Just installed it on a late 2009 MacBook A1342 and everything works except the Broadcom Wi-Fi. Using an external Belkin stick supported by rum(4). Even the NVIDIA GeForce 9400m is functional both on the command line and in Xorg. The touchpad works out of the box with gestures and right-click and scrolling and the whole nine yards.

Newer Macs might be more challenging, with fancy proprietary chips and whatnot.

Be sure to enable apm(4) to not melt through your motherboard.

Runs great on my iBook G3. I know that isn't what you asked, but FWIW OpenBSD works on my old laptops.

Nice, but if you like click to focus and raise VM's you can try JWM, is great and with very few deps, almost NIL.

Amazing guide! You have a typo - a second ‘chown’ in mail setup section should be ‘chmod’

Thank you!

Some more: 1) .cwmrc has a parse error around chrome command - fixed by adding quotes around “chrome —enable-unveil”

2) I copied your fonts.conf exactly, and see “Fontconfig error, line 2: syntax error”. Can’t figure out yet what’s going on.

Thanks. I think the issue is DOCTYPE, here’s the real file that I use hosted on GitHub, haven’t had any problems with it.


I've fixed Fontconfig error by properly capitalizing DOCTYPE and SYSTEM and using double quotes:

<?xml version="1.0"?> <!DOCTYPE fontconfig SYSTEM "fonts.dtd">

"You won't find nearly as many online resources about setting up OpenBSD, because honestly, you really don't need any. "

That was the the last thing I wanted to read when wondering if openbsd will fit on my Ryzen machine.

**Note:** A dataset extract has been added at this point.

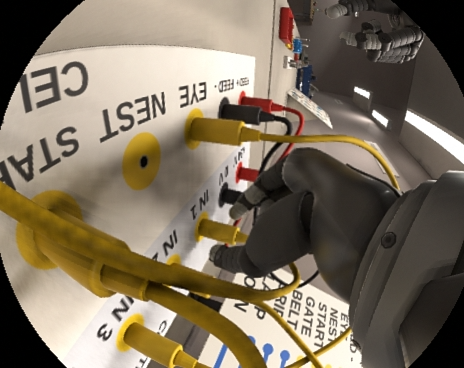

You don't need a third party blog, it's in the documentation[1]: "All versions of the AMD Athlon 64 processors and their clones are supported."

The other drivers are the ones you need to worry about -- check the man pages, which list the supported hardware. For example: https://man.openbsd.org/radeon.4

The attitude isn't "You shouldn't need documentation". The attitude is "OpenBSD should ship with documentation good enough that nobody feels the need to write up the results of sleuthing around".


Thanks, I'll check that out.

Ryzen works great, and will likely improve over time. The Vega GPU that accompanies some models is unsupported, however, if you can get a slightly older AMD card things will be better on the graphics side, but this is only important if you care about some light gaming or desktop frills.

My OpenBSD Ryzen build:


A small detail, why do we still have to specify the blocksize (bs=1m) to dd. Can't it have a better default than 512 bytes.

In most cases, 128k is actually the optimal block size, and is (microscopically) faster than 1m. And also uses a tiny bit less ram.

Seems like a good default. I was expecting tons of comments telling me that it had to stay at .5 K for various arcane reasons.

I can't even imagine the suffering with broken shell scripts if the defaults change.